The best explanation is the third one. So in order to explain the fact that you observed something, we need to infer that you actually did observe something. It's inference to the best explanation.

Now, clearly this is right, but I'm not sure if it all adds up the way I'm describing it. What makes (c) the best explanation? Is it the simplest? What does simple mean? Does simple mean only one sentence long? Is it simpler to assume that you were hallucinating or simpler to assume that you actually saw a new species? By simpler, do we just mean "more likely to happen to a person"? So we assume that people see real stuff all the time, and from that we reason that the best explanation of a phenomenon is that you actually saw something? But that's gonna end up being a bit circular, because what we're interested in knowing is what justifies the thought that we're not hallucinating during observation.

Let me move on to ethics. Ethics, Harman says, is quite unlike science when it comes to observation. So, having told us how science works, we should be able to see that ethics doesn't work that way. Let's give it a shot.

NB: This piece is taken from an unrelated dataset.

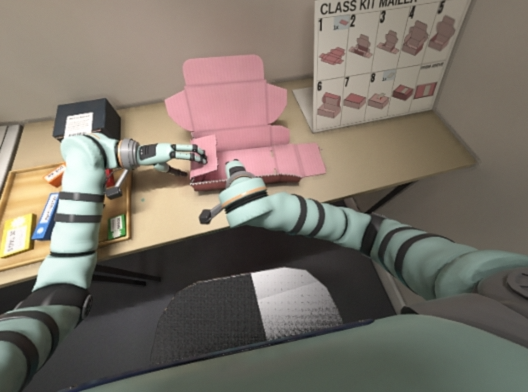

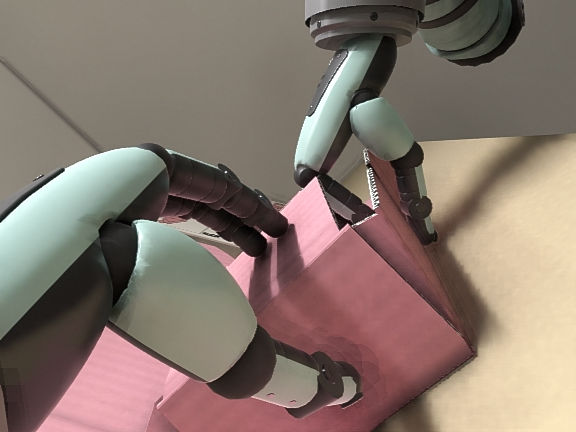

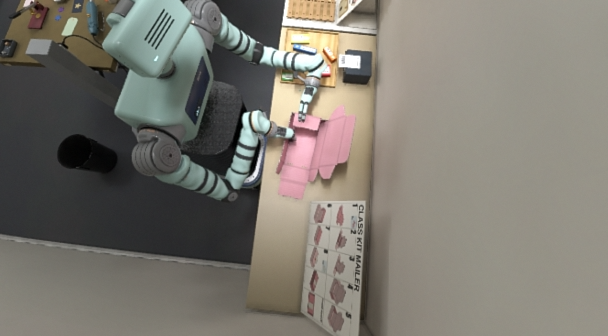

So, Harman discusses the example of an ethical obseravtion. You're walking down the street, and you see a bunch of kids burning a cat (his example, not mine!). You immediately come to the conclusion "It's wrong to burn a cat." Now, you didn't necessarily believe this before you saw it. It might be that life never afforded you the opportunity to consider the case of a cat lynching. So we can call this a full-fledged observation of an ethical fact. Of course, of course, your pre-existing beliefs about what's right and wrong factor into your observation, but that doesn't matter because (as Harman argued above) the case is the same for any observation, including a scientific one. Every obseration is processed through the brain's machinary before coming to your consciousness, whether it's an ethical observation or a scientific one.

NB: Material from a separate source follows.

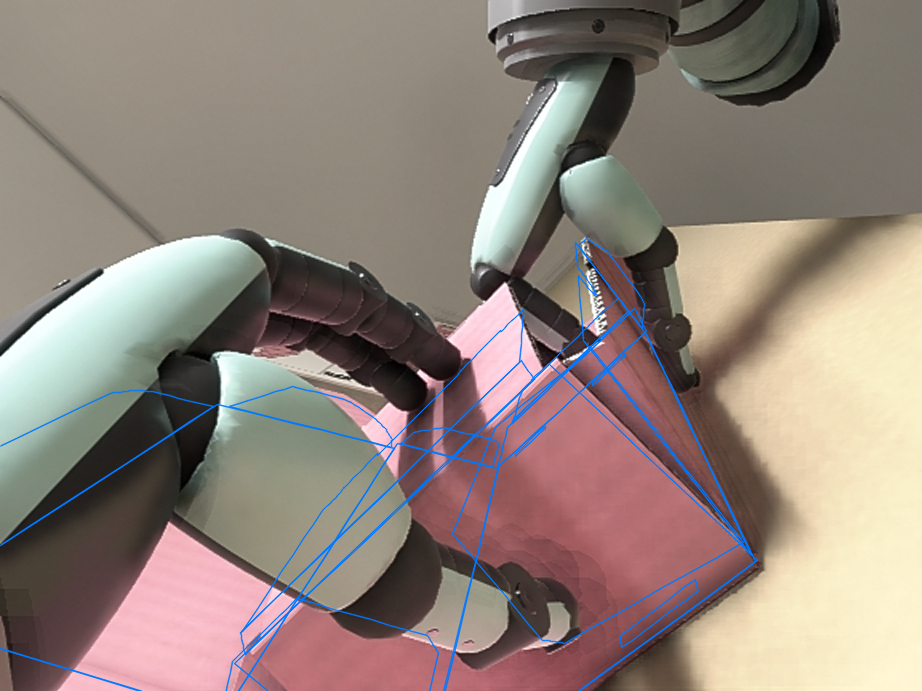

Now, in science we said that we have reason to believe that scientific facts are true because they are necessary for providing the best explanation for the fact that you had the observation that you did. Now, let's try this for ethics. What is the best explanation for the fact that you had the ethical obseration that you did, that you observed that it's wrong to burn cats? Here are a couple options:
(a) You actually did perceived something in the world that appears the way that you observed it, that is, you actually managed to perceive/see ethical properties in the world, the same way people observe that a ball is blue or that a tree is tall.
(b) You were "hallucinating." Your experience was that of an observation about something real in the world, but actually it was your brain and beliefs doing all the work.

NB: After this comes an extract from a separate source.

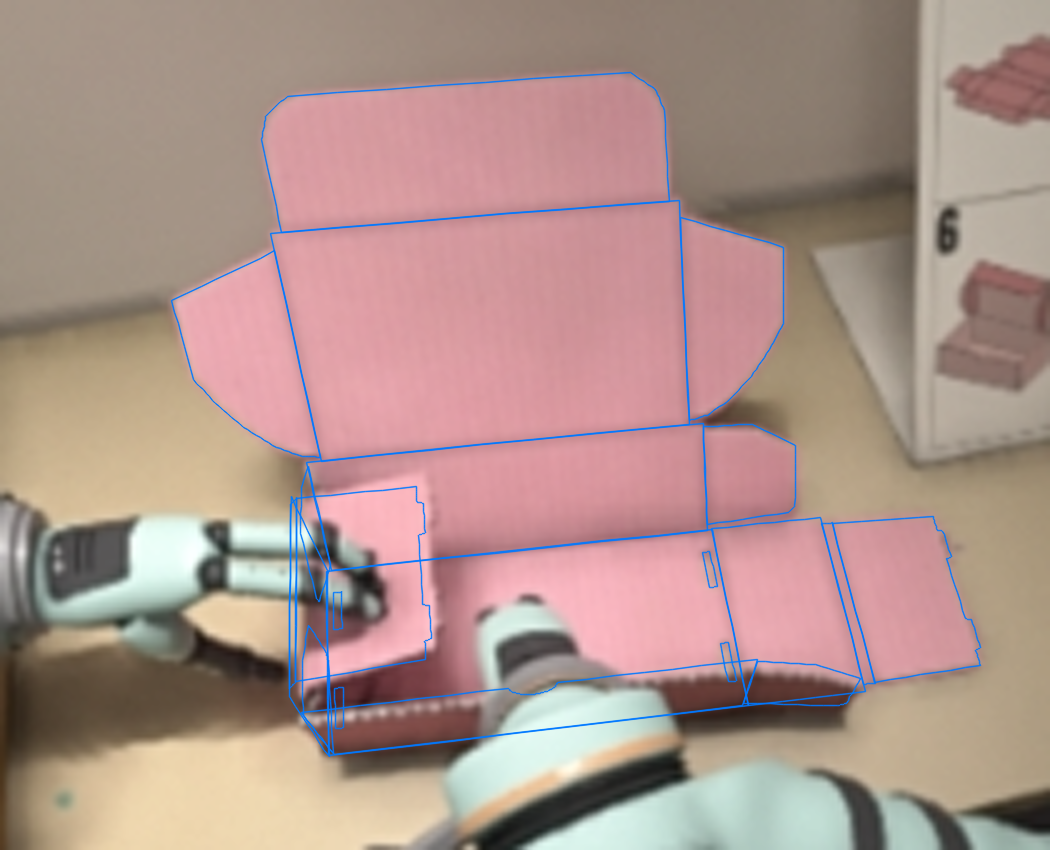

Around here is where I get stuck. The idea is supposed to be that the best explanation of the fact that you had an ethical observation is (b). And so inference to the best explanation doesn't require any ethical facts to exist. But isn't this just to assume what what we were trying to prove? Oy. Need to get back to this.

1 comment:

Jeremy A-D said...

The question is, would it matter if you actually observed a cat burning in the real world? If I made an animation of children burning a cat (even a really crude one), or just talked about burning a cat, you would have the ethical observation that burning cats is bad. It seems then more like a making aware of something that you already know, rather than something you learn from observation (it crucially doesn't matter whether or not anybody has ever burned a cat). In science, on the other hand, I can talk about flying pigs as much as I want, but you won't get any biological insight out of it. Ethics seems to only require thought experiments, which makes it much easier to claim that it is simply an analysis of human thought processes, rather than of the world "out there".